The same can be said for our state Senate Democrats regarding their push to kill a concealed carry weapons bill. These Colorado state legislators are no different than their brethren on the federal level. Here we find these Democrats in our state pandering to Tom Mauser and his anti-gun henchmen to deny law-abiding citizens their right to self-defense.
If I were denied this right and were attacked, I would bring a lawsuit against the state for denying me the right to carry a concealed weapon, which could have protected me.
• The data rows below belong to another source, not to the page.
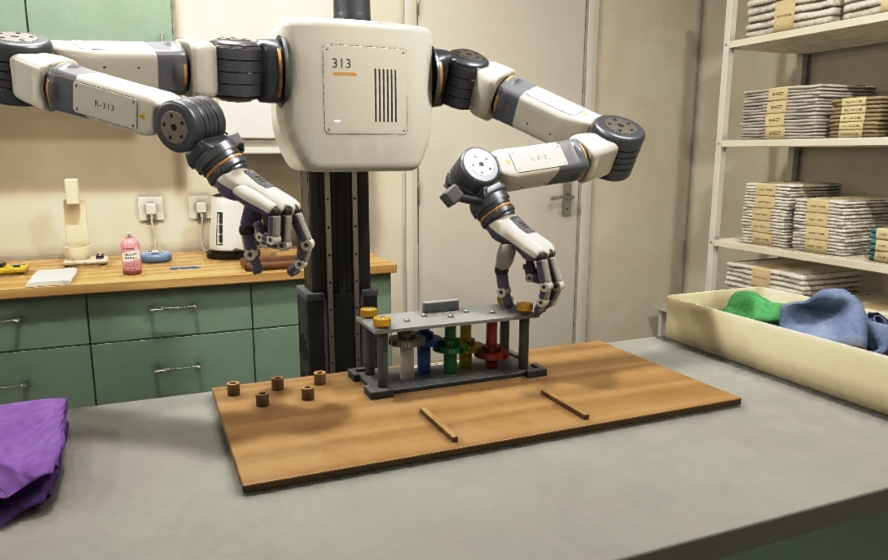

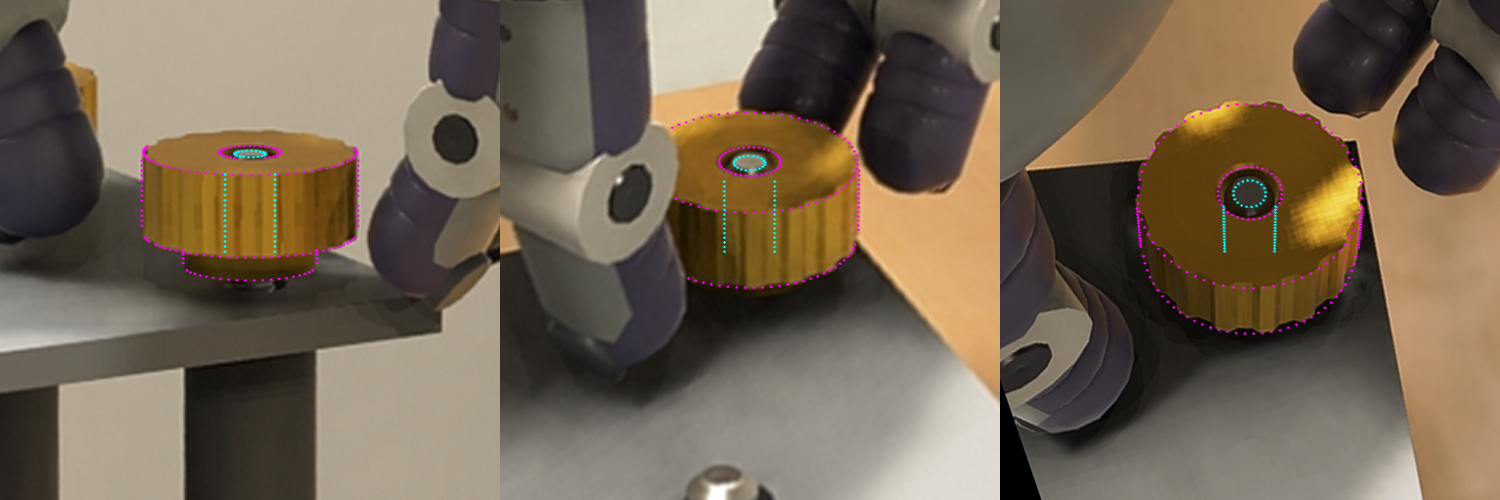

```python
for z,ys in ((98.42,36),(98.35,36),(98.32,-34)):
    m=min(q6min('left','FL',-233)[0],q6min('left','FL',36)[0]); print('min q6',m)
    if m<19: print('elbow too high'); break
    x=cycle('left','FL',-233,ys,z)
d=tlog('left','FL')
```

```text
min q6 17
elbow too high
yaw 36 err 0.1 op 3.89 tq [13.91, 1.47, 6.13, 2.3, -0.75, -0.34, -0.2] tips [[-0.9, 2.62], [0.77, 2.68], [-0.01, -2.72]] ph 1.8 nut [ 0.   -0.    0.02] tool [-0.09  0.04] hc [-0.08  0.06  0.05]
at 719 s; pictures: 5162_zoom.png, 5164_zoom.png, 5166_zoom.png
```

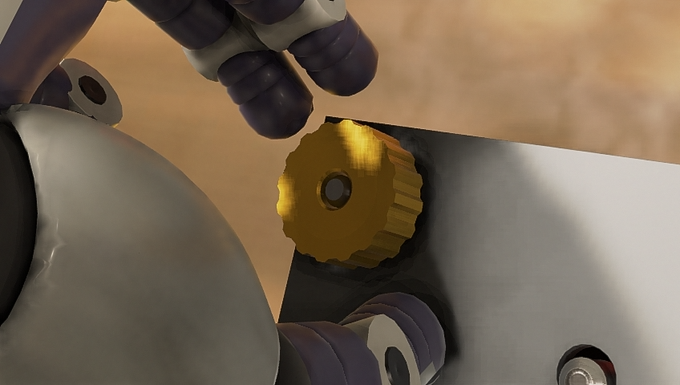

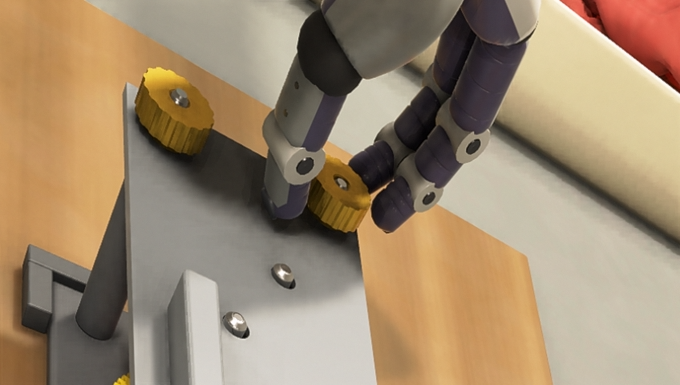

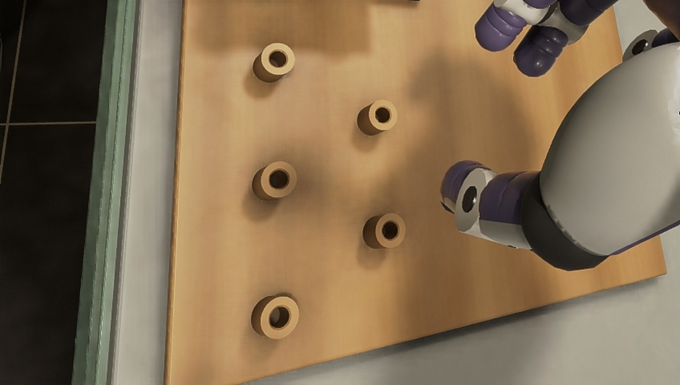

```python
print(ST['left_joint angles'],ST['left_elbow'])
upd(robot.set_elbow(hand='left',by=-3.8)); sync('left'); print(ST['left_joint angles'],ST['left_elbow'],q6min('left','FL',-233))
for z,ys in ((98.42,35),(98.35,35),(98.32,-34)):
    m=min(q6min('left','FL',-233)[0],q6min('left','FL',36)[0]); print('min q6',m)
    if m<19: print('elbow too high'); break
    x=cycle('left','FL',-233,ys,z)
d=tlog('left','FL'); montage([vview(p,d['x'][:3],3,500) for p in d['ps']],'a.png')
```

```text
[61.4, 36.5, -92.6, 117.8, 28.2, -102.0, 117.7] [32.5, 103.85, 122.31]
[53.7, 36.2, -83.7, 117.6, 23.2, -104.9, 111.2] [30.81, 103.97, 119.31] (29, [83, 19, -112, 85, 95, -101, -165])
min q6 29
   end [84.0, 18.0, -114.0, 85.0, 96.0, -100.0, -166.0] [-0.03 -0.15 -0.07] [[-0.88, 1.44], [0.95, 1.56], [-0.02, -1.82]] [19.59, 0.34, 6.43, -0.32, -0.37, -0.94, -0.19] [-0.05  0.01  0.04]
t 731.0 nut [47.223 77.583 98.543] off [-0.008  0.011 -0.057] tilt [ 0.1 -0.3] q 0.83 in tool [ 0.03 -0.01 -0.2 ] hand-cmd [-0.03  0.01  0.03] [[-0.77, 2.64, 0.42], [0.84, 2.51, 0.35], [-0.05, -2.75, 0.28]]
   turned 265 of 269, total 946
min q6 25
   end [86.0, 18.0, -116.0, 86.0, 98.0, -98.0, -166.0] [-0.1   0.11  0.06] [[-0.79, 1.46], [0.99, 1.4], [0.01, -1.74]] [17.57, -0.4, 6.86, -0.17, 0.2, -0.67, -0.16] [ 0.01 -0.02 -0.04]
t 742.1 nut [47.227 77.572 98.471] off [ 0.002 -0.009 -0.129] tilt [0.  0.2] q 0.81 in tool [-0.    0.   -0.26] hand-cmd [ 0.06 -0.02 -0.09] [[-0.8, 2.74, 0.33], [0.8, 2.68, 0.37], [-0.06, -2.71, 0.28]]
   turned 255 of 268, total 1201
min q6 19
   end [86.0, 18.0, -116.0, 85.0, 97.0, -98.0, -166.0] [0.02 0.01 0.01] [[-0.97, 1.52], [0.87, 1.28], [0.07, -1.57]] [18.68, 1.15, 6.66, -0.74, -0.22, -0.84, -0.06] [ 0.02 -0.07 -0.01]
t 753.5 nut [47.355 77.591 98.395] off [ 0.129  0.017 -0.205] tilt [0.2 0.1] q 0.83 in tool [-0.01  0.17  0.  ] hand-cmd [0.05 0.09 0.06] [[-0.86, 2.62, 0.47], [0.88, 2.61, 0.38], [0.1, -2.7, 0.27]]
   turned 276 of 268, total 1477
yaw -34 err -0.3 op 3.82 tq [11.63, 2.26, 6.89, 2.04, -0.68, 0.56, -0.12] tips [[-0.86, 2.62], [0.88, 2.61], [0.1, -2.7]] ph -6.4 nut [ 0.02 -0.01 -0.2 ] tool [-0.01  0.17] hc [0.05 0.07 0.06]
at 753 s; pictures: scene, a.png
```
Similarly if I were a family member whose loved one lost their life when they could have protected themselves, I would sue the state if a carry permit was denied after proving the person was law-abiding and could have received a permit if Colorado passed a pre-emption law.
-- Steve Levine
We're here to serve
To the Editor:
Thank you to Kathryn Eastburn for her moving and thoughtful story regarding Down Syndrome and Alzheimer's disease ["Facing Alzheimer's," Jan. 17]. I wanted to remind readers that there is a local office of the Alzheimer's Association here in Colorado Springs. We offer telephone information services, counseling programs, support groups, and educational programs free to members of our community. Families and friends of loved ones with Down Syndrome and/or Alzheimer's disease are welcome and encouraged to use our services as needed. We are here to stand by you.
-- Susan Toth
Alzheimer's Association, Rocky Mountain Chapter
That's the spirit!
To the Editor:
I applaud Idaho's recent repeal of term limits for state lawmakers, while in the process overturning a veto by Governor Kempthorne.
While I agree incumbents often have unfair systemic advantages at the ballot box (which must be reformed on federal and state levels), I have difficulty "getting around" the implied message of term limit advocates: "Please stop me from voting for this same guy (or gal) over and over again!"
If voters want a different citizen representing them, then they simply need to vote for a different candidate! Advocates for term limits would better use their energy by campaigning for challengers who could defeat entrenched incumbents. That is the true spirit of our republic.